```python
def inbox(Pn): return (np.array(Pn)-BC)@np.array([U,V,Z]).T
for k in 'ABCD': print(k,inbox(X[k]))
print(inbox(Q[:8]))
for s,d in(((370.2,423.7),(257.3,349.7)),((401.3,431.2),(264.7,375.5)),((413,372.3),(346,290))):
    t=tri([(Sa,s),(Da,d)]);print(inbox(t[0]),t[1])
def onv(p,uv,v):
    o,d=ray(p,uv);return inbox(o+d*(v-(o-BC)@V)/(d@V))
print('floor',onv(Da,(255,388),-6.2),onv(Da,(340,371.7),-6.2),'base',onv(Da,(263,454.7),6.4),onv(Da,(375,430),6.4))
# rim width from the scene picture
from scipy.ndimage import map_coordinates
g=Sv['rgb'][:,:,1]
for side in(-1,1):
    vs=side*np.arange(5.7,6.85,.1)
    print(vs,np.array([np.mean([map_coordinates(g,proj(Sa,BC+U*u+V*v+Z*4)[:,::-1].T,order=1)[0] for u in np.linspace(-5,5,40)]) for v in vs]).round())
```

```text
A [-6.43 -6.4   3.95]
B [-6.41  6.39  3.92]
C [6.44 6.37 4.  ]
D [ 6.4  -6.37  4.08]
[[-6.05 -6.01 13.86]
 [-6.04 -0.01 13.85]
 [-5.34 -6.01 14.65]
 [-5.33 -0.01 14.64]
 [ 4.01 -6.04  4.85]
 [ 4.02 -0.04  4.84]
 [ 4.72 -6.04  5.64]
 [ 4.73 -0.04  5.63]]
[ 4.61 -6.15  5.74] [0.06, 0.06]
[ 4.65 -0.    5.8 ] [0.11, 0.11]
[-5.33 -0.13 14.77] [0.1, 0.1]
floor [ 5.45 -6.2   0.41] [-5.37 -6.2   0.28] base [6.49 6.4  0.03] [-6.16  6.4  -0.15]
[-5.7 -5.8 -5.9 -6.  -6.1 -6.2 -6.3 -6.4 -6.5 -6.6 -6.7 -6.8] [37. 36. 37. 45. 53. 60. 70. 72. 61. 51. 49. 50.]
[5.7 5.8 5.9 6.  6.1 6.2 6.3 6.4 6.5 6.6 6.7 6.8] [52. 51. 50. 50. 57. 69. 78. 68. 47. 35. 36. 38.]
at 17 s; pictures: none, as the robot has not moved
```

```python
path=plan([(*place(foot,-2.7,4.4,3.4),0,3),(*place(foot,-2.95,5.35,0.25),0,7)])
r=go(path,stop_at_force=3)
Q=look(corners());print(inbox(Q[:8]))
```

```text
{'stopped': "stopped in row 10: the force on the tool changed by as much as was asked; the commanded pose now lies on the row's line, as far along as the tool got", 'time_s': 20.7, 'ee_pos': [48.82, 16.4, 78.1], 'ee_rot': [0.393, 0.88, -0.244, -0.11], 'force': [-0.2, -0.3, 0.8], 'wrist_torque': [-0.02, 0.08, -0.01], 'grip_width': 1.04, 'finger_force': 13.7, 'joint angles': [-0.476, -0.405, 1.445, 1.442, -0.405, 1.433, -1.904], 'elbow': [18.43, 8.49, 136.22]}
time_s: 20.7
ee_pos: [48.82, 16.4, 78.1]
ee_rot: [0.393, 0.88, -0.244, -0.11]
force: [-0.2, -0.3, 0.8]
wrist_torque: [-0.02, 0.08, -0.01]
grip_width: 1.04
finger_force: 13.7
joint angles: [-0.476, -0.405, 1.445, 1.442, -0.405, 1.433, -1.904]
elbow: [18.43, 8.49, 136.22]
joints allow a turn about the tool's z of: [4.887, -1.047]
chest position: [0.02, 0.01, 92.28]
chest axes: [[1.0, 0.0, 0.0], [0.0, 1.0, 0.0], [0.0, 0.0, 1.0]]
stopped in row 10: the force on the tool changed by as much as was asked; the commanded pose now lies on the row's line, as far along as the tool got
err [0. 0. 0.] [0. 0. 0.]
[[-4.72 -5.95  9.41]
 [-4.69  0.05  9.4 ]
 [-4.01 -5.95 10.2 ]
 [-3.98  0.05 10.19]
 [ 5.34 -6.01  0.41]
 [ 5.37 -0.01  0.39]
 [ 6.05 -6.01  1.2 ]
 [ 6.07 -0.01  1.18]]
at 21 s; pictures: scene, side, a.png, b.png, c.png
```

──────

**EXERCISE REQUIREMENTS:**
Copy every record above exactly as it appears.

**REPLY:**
```python
def inbox(Pn): return (np.array(Pn)-BC)@np.array([U,V,Z]).T
for k in 'ABCD': print(k,inbox(X[k]))
print(inbox(Q[:8]))
for s,d in(((370.2,423.7),(257.3,349.7)),((401.3,431.2),(264.7,375.5)),((413,372.3),(346,290))):
    t=tri([(Sa,s),(Da,d)]);print(inbox(t[0]),t[1])
def onv(p,uv,v):
    o,d=ray(p,uv);return inbox(o+d*(v-(o-BC)@V)/(d@V))
print('floor',onv(Da,(255,388),-6.2),onv(Da,(340,371.7),-6.2),'base',onv(Da,(263,454.7),6.4),onv(Da,(375,430),6.4))
# rim width from the scene picture
from scipy.ndimage import map_coordinates
g=Sv['rgb'][:,:,1]
for side in(-1,1):
    vs=side*np.arange(5.7,6.85,.1)
    print(vs,np.array([np.mean([map_coordinates(g,proj(Sa,BC+U*u+V*v+Z*4)[:,::-1].T,order=1)[0] for u in np.linspace(-5,5,40)]) for v in vs]).round())
```

```text
A [-6.43 -6.4   3.95]
B [-6.41  6.39  3.92]
C [6.44 6.37 4.  ]
D [ 6.4  -6.37  4.08]
[[-6.05 -6.01 13.86]
 [-6.04 -0.01 13.85]
 [-5.34 -6.01 14.65]
 [-5.33 -0.01 14.64]
 [ 4.01 -6.04  4.85]
 [ 4.02 -0.04  4.84]
 [ 4.72 -6.04  5.64]
 [ 4.73 -0.04  5.63]]
[ 4.61 -6.15  5.74] [0.06, 0.06]
[ 4.65 -0.    5.8 ] [0.11, 0.11]
[-5.33 -0.13 14.77] [0.1, 0.1]
floor [ 5.45 -6.2   0.41] [-5.37 -6.2   0.28] base [6.49 6.4  0.03] [-6.16  6.4  -0.15]
[-5.7 -5.8 -5.9 -6.  -6.1 -6.2 -6.3 -6.4 -6.5 -6.6 -6.7 -6.8] [37. 36. 37. 45. 53. 60. 70. 72. 61. 51. 49. 50.]
[5.7 5.8 5.9 6.  6.1 6.2 6.3 6.4 6.5 6.6 6.7 6.8] [52. 51. 50. 50. 57. 69. 78. 68. 47. 35. 36. 38.]
at 17 s; pictures: none, as the robot has not moved
```

```python
path=plan([(*place(foot,-2.7,4.4,3.4),0,3),(*place(foot,-2.95,5.35,0.25),0,7)])
r=go(path,stop_at_force=3)
Q=look(corners());print(inbox(Q[:8]))
```

```text
{'stopped': "stopped in row 10: the force on the tool changed by as much as was asked; the commanded pose now lies on the row's line, as far along as the tool got", 'time_s': 20.7, 'ee_pos': [48.82, 16.4, 78.1], 'ee_rot': [0.393, 0.88, -0.244, -0.11], 'force': [-0.2, -0.3, 0.8], 'wrist_torque': [-0.02, 0.08, -0.01], 'grip_width': 1.04, 'finger_force': 13.7, 'joint angles': [-0.476, -0.405, 1.445, 1.442, -0.405, 1.433, -1.904], 'elbow': [18.43, 8.49, 136.22]}
time_s: 20.7
ee_pos: [48.82, 16.4, 78.1]
ee_rot: [0.393, 0.88, -0.244, -0.11]
force: [-0.2, -0.3, 0.8]
wrist_torque: [-0.02, 0.08, -0.01]
grip_width: 1.04
finger_force: 13.7
joint angles: [-0.476, -0.405, 1.445, 1.442, -0.405, 1.433, -1.904]
elbow: [18.43, 8.49, 136.22]
joints allow a turn about the tool's z of: [4.887, -1.047]
chest position: [0.02, 0.01, 92.28]
chest axes: [[1.0, 0.0, 0.0], [0.0, 1.0, 0.0], [0.0, 0.0, 1.0]]
stopped in row 10: the force on the tool changed by as much as was asked; the commanded pose now lies on the row's line, as far along as the tool got
err [0. 0. 0.] [0. 0. 0.]
[[-4.72 -5.95  9.41]
 [-4.69  0.05  9.4 ]
 [-4.01 -5.95 10.2 ]
 [-3.98  0.05 10.19]
 [ 5.34 -6.01  0.41]
 [ 5.37 -0.01  0.39]
 [ 6.05 -6.01  1.2 ]
 [ 6.07 -0.01  1.18]]
at 21 s; pictures: scene, side, a.png, b.png, c.png
```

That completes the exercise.